Город Устюг-Железный, или, как его еще называли, Устюжна, сравнительно недавно был крупным центром обработки железа, от чего, собственно, и происходило его название. Но года три назад местные ополченцы, отбив нападение каких-то залетных литовцев, почувствовали в себе силу и совместно с белозерцами попытались дать им сражение у деревни Батеневки. Увы, насколько хороши были местные в обороне за крепким тыном, настолько же плохи они оказались в чистом поле против профессиональных рубак. Литовская панцирная кавалерия покосила ополченцев "как траву". Потом, правда, немногие уцелевшие в том погроме довольно успешно отразили штурм вновь нагрянувших интервентов, и город устоял. Однако кругом чувствовалось разорение, ремесла и торговля захирели.
Как ни странно, просторный двор с большим теремом и крепкими амбарами нашли довольно быстро. Найденное нами жилище когда-то было двором невесть куда сгинувшего во время Смуты купца.
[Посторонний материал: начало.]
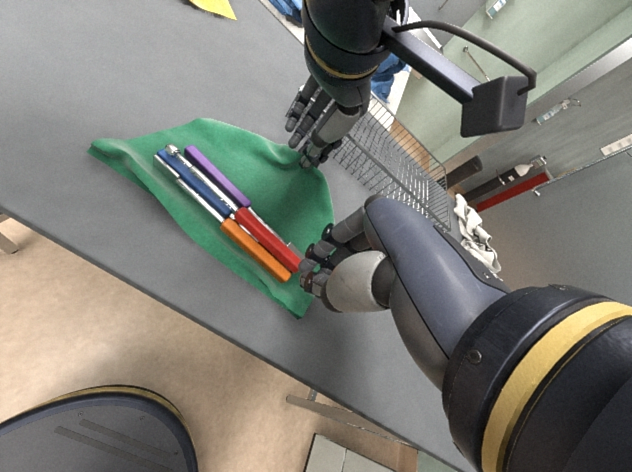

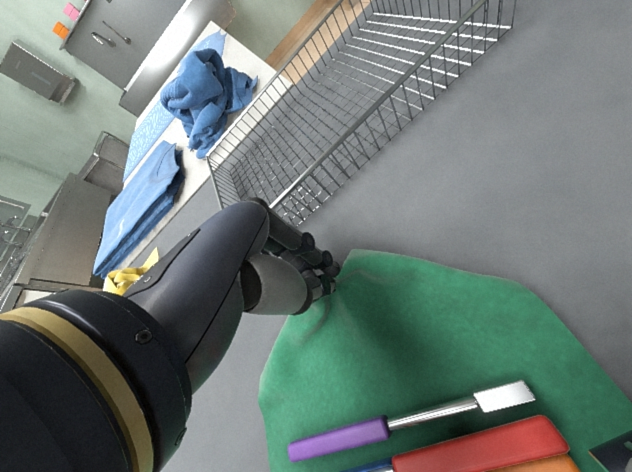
На первом этаже двухэтажного терема раньше располагалась лавка, на втором, очевидно, проживал сам купец. Во вместительных амбарах хранились товары, а кроме того, имелись конюшня и другие постройки. Увы, и амбары, и постройки, и лавка давно пустовали. Единственными обитателями строений были довольно еще крепкий однорукий старик и его дочь с двумя детьми. Старик был некогда кузнецом, а потеряв руку в той самой неудачной для местных битве у Батеневки, нанялся к купцу сторожем незадолго до его отъезда.
Местные власти в лице земского старосты на занятие двора не прореагировали. Старик попробовал было возражать, но Аникита просто показал ему плеть и велел не умничать.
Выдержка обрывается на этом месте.